California always has needed -- and today seems to demand -- big thinkers: a governor who thinks about how California is going to handle 46 million people in 2020. Where will they live and how polluted will their air be? Where will they get enough water? How will they get to work? What work? Will their children be priced out of college?

Voters stressed out over high mortgages, sitting in traffic jams and experiencing a deterioration in the California lifestyle do think about such things and get angry.

They look for bold leaders. Davis was a risk-averse incrementalist.

* He had no ideology. It seemed his only core commitment was to reelection.

Sure, he was committed to abortion rights and the death penalty. These are easy calls.

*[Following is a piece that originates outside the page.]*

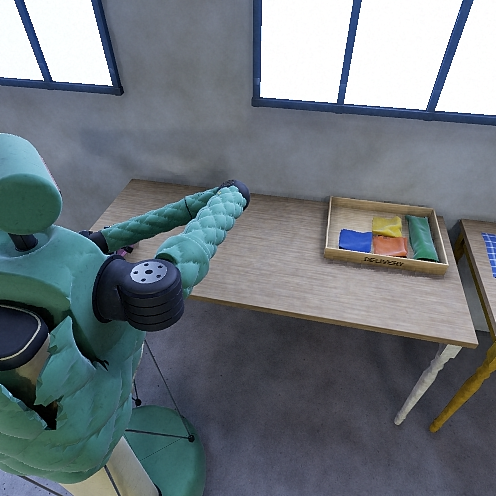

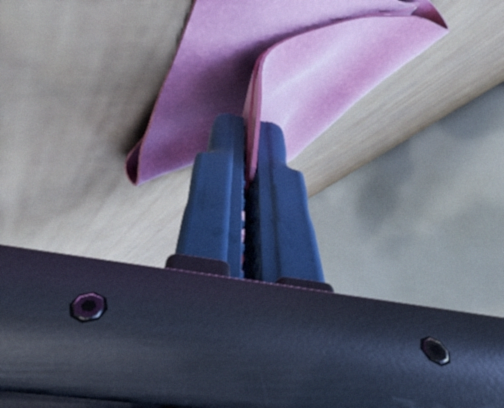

Where was he on the large questions of government services vs. private enterprise, environmental protection vs. business development, labor vs. profit? How the tax system can be made more stable and fair?

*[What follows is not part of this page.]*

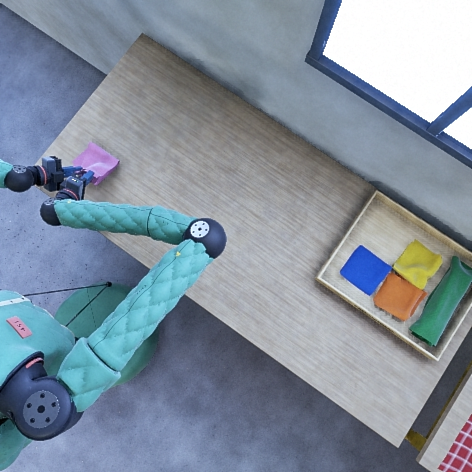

An absence of core convictions leads to indecision, one of the Capitol’s biggest gripes about Davis. Indecision on appointments, on policy and during sudden crises -- in an energy meltdown or revenue collapse.

Davis drove legislators and interest groups batty. He either was trying to extract an extra concession or ignoring them. They couldn’t tell where he stood. He was all over the place, from year to year, depending on his perceived political status.

A classic example was the legislation to provide driver’s licenses for illegal immigrants. He vetoed such bills for two straight years -- the second proposal had tough background checks -- then signed a weaker measure this year while pandering to Latinos.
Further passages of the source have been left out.